Федька забрался на берёзу и наломал веток для веников. Карпуха нашёл на чердаке вёдра и пошёл за водой. Колодец был на склоне холма рядом с тропой, по которой Дороховы добрались до дома. Вёдра оказались с дырками. Обратно Карпуха спускался бегом, разбрызгивая вокруг себя весёлые струйки. А мать хлопотала в избе. Умела она работать и других умела заставлять. Даже не заставлять, а просто, глядя на неё, нельзя было ничего не делать или делать плохо. И не забывала она ничего. Когда Карпуха, залепив глиной дырки, второй раз сбегал за водой и вернулся с полными вёдрами, он увидел своего ворона на чисто вымытой скамейке. Ворон стоял на здоровой ноге, оттопырив подбитое крыло, и жадно клевал размоченные хлебные крошки.
Карпуха сразу простил матери ночные подзатыльники, отвешенные в камере предварительного заключения, и спросил:
— Мама! А как мы его прозовём?
— Купря! — тотчас ответила мать. — Вороны, говорят, по сто лет живут. Долгая останется память по Куприяну Денисычу, царство ему небесное!
Когда предварительная уборка была закончена и мать протёрла пыльные стёкла, в доме стало уютно. В печке потрескивали коряги, принесённые мальчишками с берега залива. Булькал суп в большом чугуне, найденном в подполье. Там же отыскалась и кое-какая посуда. Чисто вымытые плошки выстроились на столе.
Есть очень хотелось, но мальчишки не торопили мать. Сколько её ни упрашивай, до возвращения отца обеда не будет. Они то и дело поглядывали в окно. А сытый ворон сидел на подоконнике и постукивал клювом в стекло. Вид у него был домашний. И не боялся он никого, только сердился и предостерегающе открывал клюв, когда кто-нибудь подходил к окну.
— Едет! — крикнул из комнаты Карпуха.
Мать и Федька подошли к кухонному окну. К дому подъезжал отец. Через Прошкину спину были перекинуты два связанных верёвкой тюка прессованного сена.
За обедом отец сказал, что в деревне ничем не разживёшься.
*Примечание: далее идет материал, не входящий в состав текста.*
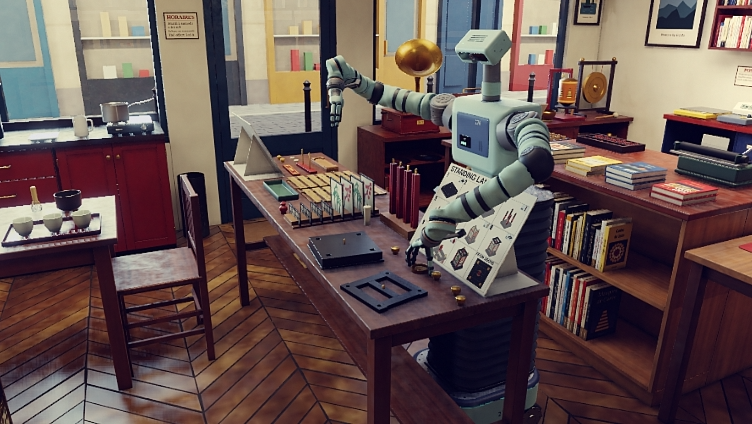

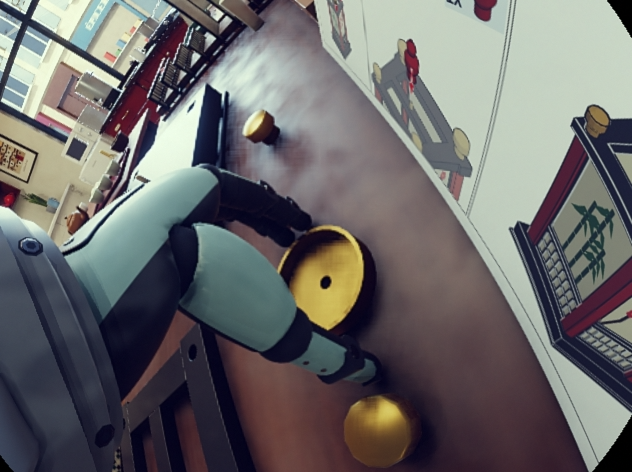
С кем он ни говорил, никто не захотел одолжить сена. Все в один голос уверяли, что и самим не хватит на зиму. Вернулся бы он ни с чем, да повстречался ему военный обоз. Артиллеристы везли фураж в свою часть. У них отец и выпросил два тюка.
— Люди в деревне хмурые, — добавил он. — Голодухи боятся. Я хотел насчёт муки заикнуться, а потом гляжу — нет, нельзя! Прибьют ещё!.. Повезло нам с этими консервами. Широкая душа у матросов. На смерть шли, а добро сделали!
— Почему на смерть-то? — спросил Федька.
Отец посмотрел на слова, написанные на печке: «Даёшь Красну Горку!»
— Красная Горка — это форт. Переметнулся он к белякам. А орудия в нём — во! — Отец сцепил руки в кольцо, обхватив невидимое жерло. — Пока этот форт брали, много полегло наших.
ПЕРВАЯ ВЫЛАЗКА
После обеда мальчишки пошли к заливу. На этот раз никакого задания от матери у них не было. А когда нет заданий, совсем по-другому и ходится, и дышится.
Ветер поутих. Волны сбросили свои белые шапки и не разбивались о камень, а с негромким всплеском обтекали его. От берега до камня — шагов двадцать. В тихую погоду, когда море спокойно, до него можно дойти, не замочив штанов.
— Рыбу хорошо с камня удить, — сказал Карпуха.
— Мелко тут, — возразил брат. — И за камнем мелко. Лодку бы! Да сеть!